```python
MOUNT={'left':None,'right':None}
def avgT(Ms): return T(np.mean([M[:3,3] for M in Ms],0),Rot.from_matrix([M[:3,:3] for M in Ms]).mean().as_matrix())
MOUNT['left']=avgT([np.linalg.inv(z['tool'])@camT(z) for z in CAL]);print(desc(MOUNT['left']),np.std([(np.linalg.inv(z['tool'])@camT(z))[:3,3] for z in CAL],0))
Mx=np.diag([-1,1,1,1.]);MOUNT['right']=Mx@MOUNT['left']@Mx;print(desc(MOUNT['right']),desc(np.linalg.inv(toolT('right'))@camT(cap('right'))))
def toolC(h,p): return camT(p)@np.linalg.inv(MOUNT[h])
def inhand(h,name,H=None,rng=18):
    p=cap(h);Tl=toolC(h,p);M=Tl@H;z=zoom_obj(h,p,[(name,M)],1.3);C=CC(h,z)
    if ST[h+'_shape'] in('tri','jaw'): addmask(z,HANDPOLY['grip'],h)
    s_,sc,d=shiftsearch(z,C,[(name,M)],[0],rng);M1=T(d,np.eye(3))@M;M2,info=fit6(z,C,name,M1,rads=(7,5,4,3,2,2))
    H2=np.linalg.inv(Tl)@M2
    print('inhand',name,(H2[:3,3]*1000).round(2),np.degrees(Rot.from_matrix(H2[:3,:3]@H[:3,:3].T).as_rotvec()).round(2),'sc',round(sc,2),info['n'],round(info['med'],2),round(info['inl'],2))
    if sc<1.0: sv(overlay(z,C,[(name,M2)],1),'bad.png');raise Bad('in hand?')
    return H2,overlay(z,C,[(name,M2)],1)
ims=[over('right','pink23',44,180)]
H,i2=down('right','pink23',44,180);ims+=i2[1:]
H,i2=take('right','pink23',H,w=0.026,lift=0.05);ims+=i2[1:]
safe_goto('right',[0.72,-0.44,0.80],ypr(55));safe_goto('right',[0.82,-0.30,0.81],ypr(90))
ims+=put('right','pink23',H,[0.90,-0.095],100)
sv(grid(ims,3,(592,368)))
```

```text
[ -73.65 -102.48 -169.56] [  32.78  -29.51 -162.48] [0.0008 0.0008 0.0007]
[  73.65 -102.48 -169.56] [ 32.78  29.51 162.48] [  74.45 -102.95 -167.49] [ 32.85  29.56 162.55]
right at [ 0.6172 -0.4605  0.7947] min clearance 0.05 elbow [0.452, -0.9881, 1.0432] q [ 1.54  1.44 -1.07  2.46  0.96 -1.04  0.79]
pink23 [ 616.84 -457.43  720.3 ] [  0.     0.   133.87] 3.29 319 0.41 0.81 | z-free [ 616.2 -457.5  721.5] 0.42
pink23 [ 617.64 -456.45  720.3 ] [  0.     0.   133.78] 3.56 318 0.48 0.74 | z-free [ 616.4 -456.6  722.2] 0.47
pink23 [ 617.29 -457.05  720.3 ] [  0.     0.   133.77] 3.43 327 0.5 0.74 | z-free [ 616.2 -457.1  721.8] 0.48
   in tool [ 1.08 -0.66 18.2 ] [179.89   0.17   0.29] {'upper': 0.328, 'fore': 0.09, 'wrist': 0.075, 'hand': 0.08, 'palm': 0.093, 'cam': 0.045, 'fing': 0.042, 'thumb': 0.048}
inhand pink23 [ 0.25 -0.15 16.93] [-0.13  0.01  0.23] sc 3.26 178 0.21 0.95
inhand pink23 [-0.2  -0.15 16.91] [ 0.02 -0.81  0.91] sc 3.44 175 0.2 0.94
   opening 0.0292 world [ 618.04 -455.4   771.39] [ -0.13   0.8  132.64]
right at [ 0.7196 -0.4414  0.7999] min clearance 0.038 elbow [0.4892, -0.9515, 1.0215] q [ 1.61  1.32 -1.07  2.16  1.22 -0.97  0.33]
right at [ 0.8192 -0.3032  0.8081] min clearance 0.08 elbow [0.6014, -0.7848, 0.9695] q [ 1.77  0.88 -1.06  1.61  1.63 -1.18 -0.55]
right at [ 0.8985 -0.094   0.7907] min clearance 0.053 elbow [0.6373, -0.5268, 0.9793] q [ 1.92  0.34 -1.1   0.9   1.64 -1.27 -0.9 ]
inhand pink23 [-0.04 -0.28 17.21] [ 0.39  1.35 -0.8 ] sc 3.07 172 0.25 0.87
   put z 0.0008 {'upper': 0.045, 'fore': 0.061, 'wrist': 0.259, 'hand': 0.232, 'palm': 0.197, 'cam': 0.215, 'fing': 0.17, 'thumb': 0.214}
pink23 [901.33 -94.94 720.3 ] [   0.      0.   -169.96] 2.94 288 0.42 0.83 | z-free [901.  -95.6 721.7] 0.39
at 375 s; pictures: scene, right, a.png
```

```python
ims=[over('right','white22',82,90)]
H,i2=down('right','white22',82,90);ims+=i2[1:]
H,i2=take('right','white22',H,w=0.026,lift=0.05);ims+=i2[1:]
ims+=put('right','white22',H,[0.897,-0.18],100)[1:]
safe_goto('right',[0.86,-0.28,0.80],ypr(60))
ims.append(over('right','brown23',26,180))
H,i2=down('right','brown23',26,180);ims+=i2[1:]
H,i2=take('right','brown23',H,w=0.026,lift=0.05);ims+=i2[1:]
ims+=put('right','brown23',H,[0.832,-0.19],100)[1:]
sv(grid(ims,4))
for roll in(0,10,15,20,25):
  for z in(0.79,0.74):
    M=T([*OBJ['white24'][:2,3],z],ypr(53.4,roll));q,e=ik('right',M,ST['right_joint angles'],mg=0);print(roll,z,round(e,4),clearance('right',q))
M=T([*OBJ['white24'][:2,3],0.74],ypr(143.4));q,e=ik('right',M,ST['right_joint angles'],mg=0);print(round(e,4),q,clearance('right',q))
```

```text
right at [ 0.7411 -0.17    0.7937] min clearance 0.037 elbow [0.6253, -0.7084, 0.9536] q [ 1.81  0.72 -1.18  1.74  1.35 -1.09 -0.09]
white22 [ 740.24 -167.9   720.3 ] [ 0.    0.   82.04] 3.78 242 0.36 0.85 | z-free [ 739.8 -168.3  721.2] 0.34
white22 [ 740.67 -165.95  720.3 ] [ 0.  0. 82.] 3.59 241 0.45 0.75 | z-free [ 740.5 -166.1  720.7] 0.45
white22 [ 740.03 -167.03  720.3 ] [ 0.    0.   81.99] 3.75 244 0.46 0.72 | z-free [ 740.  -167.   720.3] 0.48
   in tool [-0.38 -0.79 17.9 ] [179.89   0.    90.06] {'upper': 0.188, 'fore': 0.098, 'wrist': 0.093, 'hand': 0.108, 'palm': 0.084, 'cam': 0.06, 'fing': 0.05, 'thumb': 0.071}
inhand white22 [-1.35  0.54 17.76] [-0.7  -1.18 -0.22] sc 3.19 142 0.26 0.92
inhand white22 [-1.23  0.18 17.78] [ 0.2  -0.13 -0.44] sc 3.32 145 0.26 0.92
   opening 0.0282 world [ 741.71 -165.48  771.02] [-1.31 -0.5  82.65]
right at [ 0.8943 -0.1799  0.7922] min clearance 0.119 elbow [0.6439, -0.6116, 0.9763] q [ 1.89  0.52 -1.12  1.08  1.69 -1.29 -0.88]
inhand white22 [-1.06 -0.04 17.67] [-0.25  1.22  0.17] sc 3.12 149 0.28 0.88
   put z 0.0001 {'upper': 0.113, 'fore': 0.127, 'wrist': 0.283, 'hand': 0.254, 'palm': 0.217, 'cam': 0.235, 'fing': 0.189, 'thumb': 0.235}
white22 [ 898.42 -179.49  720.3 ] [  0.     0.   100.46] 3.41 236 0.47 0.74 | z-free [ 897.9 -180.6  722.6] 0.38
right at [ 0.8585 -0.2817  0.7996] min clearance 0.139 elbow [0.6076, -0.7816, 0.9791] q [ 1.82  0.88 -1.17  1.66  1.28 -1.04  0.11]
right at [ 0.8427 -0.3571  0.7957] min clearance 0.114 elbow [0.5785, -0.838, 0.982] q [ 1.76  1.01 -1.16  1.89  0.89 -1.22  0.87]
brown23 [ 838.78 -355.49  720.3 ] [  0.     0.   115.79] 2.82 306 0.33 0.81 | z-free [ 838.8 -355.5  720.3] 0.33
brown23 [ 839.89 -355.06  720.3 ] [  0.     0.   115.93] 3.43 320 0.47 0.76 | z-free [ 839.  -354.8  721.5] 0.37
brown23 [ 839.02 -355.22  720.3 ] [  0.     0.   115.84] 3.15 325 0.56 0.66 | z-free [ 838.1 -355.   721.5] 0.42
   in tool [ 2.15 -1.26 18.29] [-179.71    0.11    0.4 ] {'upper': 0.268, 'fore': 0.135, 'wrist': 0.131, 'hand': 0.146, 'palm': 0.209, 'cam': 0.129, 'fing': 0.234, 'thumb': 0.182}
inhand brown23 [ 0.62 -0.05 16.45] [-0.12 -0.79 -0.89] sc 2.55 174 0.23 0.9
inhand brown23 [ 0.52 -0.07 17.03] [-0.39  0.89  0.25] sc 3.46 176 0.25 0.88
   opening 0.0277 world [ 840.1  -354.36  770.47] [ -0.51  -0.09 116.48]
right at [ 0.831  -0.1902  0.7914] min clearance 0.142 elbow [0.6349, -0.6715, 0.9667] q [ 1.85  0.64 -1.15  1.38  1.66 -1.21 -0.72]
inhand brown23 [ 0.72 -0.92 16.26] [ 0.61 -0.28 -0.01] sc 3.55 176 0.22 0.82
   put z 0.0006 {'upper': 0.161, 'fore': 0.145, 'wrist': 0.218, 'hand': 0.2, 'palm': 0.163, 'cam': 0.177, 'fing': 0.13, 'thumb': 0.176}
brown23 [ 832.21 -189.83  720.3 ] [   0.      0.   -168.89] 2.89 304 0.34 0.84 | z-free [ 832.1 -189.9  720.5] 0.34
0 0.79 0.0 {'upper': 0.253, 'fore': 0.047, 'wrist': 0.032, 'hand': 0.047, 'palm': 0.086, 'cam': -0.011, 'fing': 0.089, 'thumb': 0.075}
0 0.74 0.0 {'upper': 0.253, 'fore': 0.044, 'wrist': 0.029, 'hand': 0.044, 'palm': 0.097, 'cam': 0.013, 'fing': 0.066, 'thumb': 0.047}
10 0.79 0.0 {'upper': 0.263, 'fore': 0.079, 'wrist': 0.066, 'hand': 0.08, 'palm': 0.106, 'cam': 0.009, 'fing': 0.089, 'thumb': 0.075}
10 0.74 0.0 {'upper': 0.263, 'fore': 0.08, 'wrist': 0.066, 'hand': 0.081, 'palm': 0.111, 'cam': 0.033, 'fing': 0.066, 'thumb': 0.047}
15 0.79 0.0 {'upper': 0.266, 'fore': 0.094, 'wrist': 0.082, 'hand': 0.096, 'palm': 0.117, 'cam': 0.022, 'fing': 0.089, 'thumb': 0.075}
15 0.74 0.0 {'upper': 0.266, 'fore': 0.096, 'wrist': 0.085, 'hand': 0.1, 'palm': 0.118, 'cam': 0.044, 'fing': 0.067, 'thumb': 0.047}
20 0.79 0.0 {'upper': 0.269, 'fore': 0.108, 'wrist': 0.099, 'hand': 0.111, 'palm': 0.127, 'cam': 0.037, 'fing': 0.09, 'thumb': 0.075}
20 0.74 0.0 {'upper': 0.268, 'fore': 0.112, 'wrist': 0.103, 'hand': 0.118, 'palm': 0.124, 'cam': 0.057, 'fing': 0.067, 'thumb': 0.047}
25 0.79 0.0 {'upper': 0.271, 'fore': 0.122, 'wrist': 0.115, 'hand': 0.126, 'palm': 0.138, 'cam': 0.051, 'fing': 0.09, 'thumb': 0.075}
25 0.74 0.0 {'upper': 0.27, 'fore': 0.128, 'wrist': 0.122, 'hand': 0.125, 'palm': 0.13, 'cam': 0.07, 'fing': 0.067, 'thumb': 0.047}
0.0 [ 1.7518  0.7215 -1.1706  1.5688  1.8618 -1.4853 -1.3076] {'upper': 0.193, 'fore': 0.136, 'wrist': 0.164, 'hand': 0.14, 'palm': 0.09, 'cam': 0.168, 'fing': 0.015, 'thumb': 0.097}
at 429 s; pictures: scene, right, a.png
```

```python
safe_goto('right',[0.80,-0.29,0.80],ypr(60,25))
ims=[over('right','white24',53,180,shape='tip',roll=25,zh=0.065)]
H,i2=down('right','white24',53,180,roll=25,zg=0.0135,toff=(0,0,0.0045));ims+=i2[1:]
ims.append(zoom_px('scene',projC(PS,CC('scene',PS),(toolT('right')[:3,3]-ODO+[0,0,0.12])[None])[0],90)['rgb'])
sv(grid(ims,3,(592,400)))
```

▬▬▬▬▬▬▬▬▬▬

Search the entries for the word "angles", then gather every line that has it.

    M=T([*OBJ['white24'][:2,3],z],ypr(53.4,roll));q,e=ik('right',M,ST['right_joint angles'],mg=0);print(roll,z,round(e,4),clearance('right',q))
M=T([*OBJ['white24'][:2,3],0.74],ypr(143.4));q,e=ik('right',M,ST['right_joint angles'],mg=0);print(round(e,4),q,clearance('right',q))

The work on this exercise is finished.